Type 2 diabetes is an extremely frustrating disease for sugar lovers. No matter which method you use to control your carbohydrate intake, the result is the same: a serious lack of desserts. One of the most important aspects of a diabetic diet is creating balanced meals.
They should be low in calories, saturated fats, and most sugars, high in complex carbohydrates, polyunsaturated fats, and monounsaturated fats, and a smorgasbord of all the vitamins and minerals your body needs to stay healthy. Fruits are a great source for a variety of nutrients and are a wonderful way to satisfy a sweet tooth the healthy way.
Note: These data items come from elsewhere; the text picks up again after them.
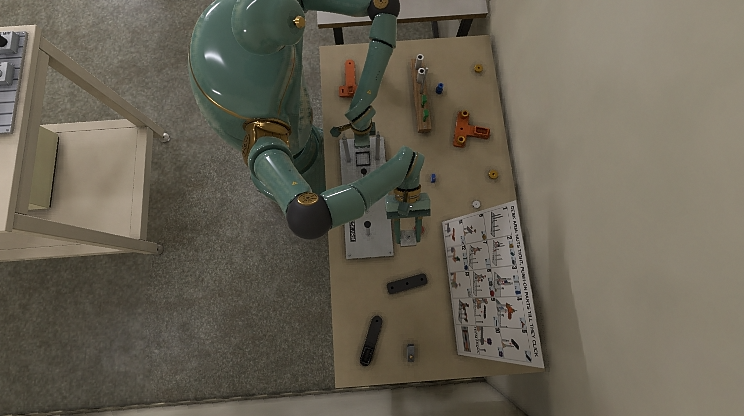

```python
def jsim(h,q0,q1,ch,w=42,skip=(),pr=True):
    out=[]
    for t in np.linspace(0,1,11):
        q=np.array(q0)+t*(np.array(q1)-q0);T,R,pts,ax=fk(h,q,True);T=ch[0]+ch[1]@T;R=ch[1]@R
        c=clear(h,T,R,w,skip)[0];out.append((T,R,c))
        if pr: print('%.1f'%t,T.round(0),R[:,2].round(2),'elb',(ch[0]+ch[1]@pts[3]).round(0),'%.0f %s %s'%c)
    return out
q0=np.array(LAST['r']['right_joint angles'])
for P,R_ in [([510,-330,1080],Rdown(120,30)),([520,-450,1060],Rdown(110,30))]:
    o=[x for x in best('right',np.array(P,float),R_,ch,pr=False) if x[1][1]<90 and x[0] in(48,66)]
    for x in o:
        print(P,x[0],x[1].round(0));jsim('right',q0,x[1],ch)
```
Blueberries, strawberries, blackberries are wonderful for a diabetic diet. They’re relatively low in carbohydrates but packed with antioxidants, which are substances like vitamin C, that the body uses to prevent damage to cells. One cup of blueberries has 14% of your daily fiber, 24% of the necessary vitamin C, plus magnesium, vitamins A and B-6, and only 85 calories.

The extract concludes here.